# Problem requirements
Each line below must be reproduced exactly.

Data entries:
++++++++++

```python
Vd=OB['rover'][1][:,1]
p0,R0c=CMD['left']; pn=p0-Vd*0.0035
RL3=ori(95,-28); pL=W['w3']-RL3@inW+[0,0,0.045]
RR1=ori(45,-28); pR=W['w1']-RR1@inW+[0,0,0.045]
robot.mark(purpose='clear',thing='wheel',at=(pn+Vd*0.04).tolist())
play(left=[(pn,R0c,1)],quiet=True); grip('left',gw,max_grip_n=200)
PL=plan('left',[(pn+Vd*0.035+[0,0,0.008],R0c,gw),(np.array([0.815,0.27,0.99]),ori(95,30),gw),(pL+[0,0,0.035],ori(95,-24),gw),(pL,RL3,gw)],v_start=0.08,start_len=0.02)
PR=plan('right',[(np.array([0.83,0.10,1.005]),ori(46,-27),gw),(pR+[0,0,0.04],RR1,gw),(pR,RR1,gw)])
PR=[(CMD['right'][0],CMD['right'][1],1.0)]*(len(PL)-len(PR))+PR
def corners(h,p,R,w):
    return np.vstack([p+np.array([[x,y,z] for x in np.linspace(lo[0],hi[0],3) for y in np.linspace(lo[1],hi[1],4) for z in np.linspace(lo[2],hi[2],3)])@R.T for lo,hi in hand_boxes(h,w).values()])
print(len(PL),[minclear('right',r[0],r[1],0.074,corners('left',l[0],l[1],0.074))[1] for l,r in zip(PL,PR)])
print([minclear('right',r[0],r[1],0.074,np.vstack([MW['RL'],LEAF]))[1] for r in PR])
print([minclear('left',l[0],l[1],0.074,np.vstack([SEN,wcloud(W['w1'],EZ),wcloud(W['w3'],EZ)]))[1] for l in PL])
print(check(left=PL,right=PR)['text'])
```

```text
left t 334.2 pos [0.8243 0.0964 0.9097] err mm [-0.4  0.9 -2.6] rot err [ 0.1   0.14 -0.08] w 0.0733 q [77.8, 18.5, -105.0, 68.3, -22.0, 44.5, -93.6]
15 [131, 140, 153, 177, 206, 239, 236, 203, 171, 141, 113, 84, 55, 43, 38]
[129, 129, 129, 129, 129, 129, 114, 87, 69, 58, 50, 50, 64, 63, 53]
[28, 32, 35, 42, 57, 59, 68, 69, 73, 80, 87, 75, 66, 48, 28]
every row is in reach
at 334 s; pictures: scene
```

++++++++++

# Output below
```python
Vd=OB['rover'][1][:,1]
p0,R0c=CMD['left']; pn=p0-Vd*0.0035
RL3=ori(95,-28); pL=W['w3']-RL3@inW+[0,0,0.045]
RR1=ori(45,-28); pR=W['w1']-RR1@inW+[0,0,0.045]
robot.mark(purpose='clear',thing='wheel',at=(pn+Vd*0.04).tolist())
play(left=[(pn,R0c,1)],quiet=True); grip('left',gw,max_grip_n=200)
PL=plan('left',[(pn+Vd*0.035+[0,0,0.008],R0c,gw),(np.array([0.815,0.27,0.99]),ori(95,30),gw),(pL+[0,0,0.035],ori(95,-24),gw),(pL,RL3,gw)],v_start=0.08,start_len=0.02)
PR=plan('right',[(np.array([0.83,0.10,1.005]),ori(46,-27),gw),(pR+[0,0,0.04],RR1,gw),(pR,RR1,gw)])
PR=[(CMD['right'][0],CMD['right'][1],1.0)]*(len(PL)-len(PR))+PR
def corners(h,p,R,w):
    return np.vstack([p+np.array([[x,y,z] for x in np.linspace(lo[0],hi[0],3) for y in np.linspace(lo[1],hi[1],4) for z in np.linspace(lo[2],hi[2],3)])@R.T for lo,hi in hand_boxes(h,w).values()])
print(len(PL),[minclear('right',r[0],r[1],0.074,corners('left',l[0],l[1],0.074))[1] for l,r in zip(PL,PR)])
print([minclear('right',r[0],r[1],0.074,np.vstack([MW['RL'],LEAF]))[1] for r in PR])
print([minclear('left',l[0],l[1],0.074,np.vstack([SEN,wcloud(W['w1'],EZ),wcloud(W['w3'],EZ)]))[1] for l in PL])
print(check(left=PL,right=PR)['text'])
```

```text
left t 334.2 pos [0.8243 0.0964 0.9097] err mm [-0.4  0.9 -2.6] rot err [ 0.1   0.14 -0.08] w 0.0733 q [77.8, 18.5, -105.0, 68.3, -22.0, 44.5, -93.6]
15 [131, 140, 153, 177, 206, 239, 236, 203, 171, 141, 113, 84, 55, 43, 38]
[129, 129, 129, 129, 129, 129, 114, 87, 69, 58, 50, 50, 64, 63, 53]
[28, 32, 35, 42, 57, 59, 68, 69, 73, 80, 87, 75, 66, 48, 28]
every row is in reach
at 334 s; pictures: scene
```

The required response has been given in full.